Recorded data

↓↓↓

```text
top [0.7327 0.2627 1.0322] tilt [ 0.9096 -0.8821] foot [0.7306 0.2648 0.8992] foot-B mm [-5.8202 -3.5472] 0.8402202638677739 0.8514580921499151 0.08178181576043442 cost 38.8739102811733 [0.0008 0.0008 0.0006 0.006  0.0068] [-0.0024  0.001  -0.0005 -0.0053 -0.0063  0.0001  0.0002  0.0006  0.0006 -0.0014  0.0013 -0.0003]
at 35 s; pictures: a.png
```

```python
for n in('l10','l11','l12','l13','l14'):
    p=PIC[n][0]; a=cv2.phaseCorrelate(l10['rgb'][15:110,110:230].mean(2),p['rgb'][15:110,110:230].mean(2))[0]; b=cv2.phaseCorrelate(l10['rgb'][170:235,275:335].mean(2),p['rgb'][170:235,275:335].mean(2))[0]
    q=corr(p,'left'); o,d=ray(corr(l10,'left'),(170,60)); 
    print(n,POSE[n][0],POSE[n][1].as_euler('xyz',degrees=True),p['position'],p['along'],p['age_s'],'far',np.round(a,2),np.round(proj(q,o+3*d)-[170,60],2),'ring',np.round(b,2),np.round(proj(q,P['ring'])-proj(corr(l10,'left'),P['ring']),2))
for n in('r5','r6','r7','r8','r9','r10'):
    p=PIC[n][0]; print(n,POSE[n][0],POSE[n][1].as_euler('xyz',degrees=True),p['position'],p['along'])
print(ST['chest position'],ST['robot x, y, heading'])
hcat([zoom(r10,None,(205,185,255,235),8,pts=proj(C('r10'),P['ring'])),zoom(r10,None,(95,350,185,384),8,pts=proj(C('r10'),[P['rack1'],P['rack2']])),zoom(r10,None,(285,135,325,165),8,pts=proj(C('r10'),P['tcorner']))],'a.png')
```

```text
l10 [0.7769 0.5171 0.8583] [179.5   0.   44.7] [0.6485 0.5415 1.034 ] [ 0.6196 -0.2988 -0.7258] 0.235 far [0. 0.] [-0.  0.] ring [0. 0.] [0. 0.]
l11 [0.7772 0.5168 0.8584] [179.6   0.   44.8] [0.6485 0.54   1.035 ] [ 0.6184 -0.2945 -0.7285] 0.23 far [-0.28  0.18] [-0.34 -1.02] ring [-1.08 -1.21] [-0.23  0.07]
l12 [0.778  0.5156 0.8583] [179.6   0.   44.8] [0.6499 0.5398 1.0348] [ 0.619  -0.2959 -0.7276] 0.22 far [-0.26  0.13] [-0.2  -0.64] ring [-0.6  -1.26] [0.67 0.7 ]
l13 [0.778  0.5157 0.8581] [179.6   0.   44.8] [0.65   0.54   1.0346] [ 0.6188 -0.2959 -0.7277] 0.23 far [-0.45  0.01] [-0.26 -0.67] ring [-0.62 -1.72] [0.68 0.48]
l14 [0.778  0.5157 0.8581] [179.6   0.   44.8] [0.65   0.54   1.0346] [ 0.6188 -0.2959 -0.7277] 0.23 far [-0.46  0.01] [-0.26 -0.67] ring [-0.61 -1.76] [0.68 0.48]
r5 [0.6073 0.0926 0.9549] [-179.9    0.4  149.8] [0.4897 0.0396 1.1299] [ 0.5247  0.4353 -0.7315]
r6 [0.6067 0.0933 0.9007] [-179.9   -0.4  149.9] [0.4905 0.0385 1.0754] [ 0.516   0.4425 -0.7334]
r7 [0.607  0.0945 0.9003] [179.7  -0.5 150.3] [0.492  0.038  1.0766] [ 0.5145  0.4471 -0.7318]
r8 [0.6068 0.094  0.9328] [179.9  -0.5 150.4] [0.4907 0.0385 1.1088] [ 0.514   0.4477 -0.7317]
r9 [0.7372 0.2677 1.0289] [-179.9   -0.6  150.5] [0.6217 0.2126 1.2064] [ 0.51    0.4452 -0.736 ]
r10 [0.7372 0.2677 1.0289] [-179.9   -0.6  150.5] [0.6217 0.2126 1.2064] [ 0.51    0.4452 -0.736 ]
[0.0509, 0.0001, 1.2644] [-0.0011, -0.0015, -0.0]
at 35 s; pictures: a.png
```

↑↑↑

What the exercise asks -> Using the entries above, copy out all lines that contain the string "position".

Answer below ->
    print(n,POSE[n][0],POSE[n][1].as_euler('xyz',degrees=True),p['position'],p['along'],p['age_s'],'far',np.round(a,2),np.round(proj(q,o+3*d)-[170,60],2),'ring',np.round(b,2),np.round(proj(q,P['ring'])-proj(corr(l10,'left'),P['ring']),2))
    p=PIC[n][0]; print(n,POSE[n][0],POSE[n][1].as_euler('xyz',degrees=True),p['position'],p['along'])
print(ST['chest position'],ST['robot x, y, heading'])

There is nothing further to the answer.